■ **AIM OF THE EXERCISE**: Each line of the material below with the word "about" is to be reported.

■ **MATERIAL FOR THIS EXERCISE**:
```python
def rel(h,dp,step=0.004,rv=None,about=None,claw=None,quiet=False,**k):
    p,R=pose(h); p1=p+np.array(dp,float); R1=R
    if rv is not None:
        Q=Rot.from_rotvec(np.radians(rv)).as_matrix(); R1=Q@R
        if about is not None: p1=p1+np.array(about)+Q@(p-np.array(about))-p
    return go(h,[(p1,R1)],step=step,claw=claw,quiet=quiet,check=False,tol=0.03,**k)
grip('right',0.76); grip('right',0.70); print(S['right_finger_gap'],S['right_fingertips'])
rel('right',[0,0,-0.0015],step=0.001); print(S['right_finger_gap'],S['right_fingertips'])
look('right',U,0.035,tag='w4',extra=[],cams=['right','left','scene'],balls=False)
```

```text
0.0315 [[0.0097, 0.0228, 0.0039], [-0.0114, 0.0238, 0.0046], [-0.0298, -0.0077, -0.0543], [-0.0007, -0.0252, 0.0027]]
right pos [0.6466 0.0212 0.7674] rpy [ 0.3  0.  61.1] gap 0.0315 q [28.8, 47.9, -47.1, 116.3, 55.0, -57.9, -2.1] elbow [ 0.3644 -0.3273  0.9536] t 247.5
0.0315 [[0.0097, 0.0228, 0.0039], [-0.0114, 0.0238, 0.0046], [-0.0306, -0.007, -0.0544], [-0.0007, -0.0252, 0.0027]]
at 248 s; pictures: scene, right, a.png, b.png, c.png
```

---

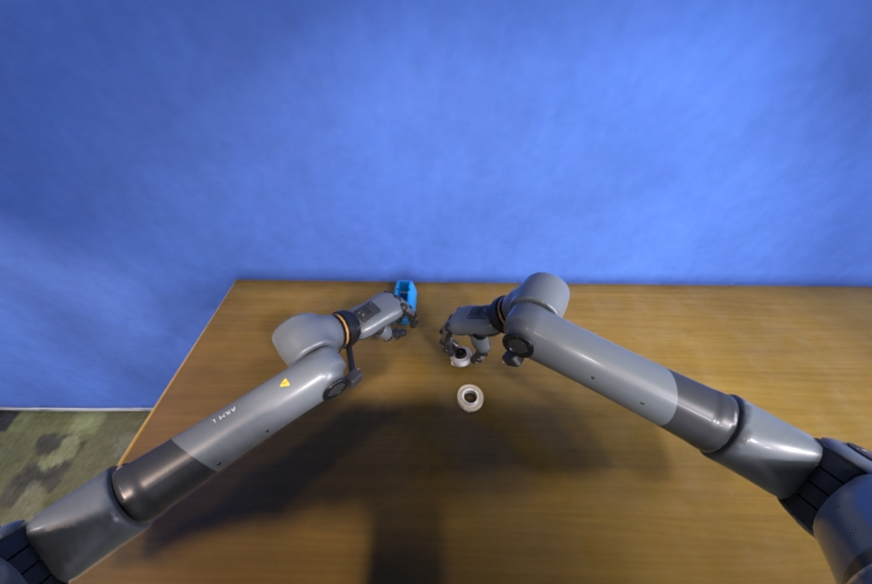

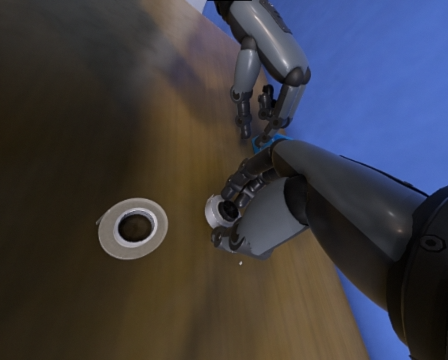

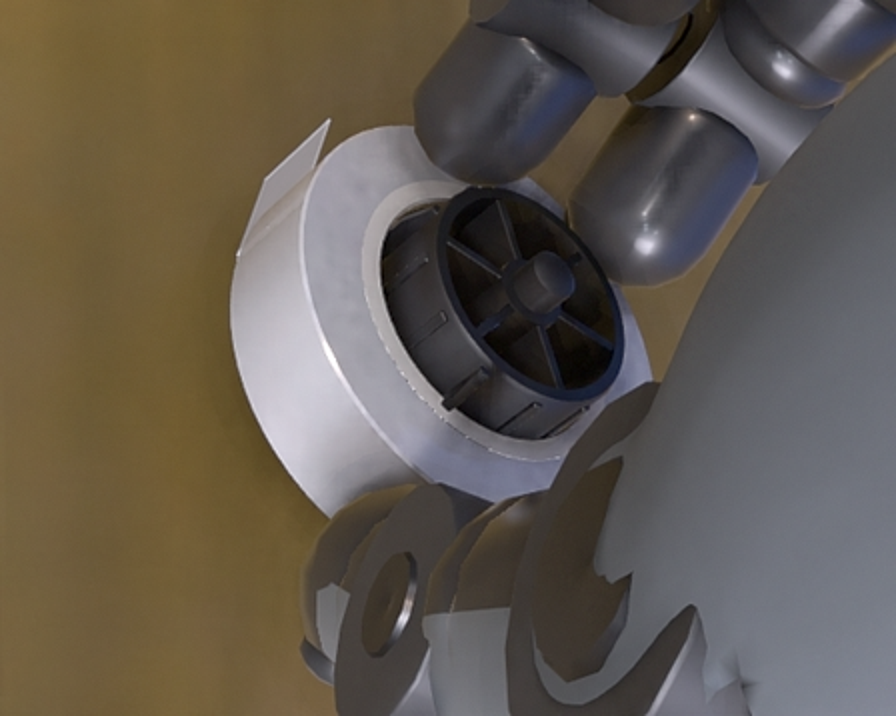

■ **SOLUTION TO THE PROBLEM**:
def rel(h,dp,step=0.004,rv=None,about=None,claw=None,quiet=False,**k):
        if about is not None: p1=p1+np.array(about)+Q@(p-np.array(about))-p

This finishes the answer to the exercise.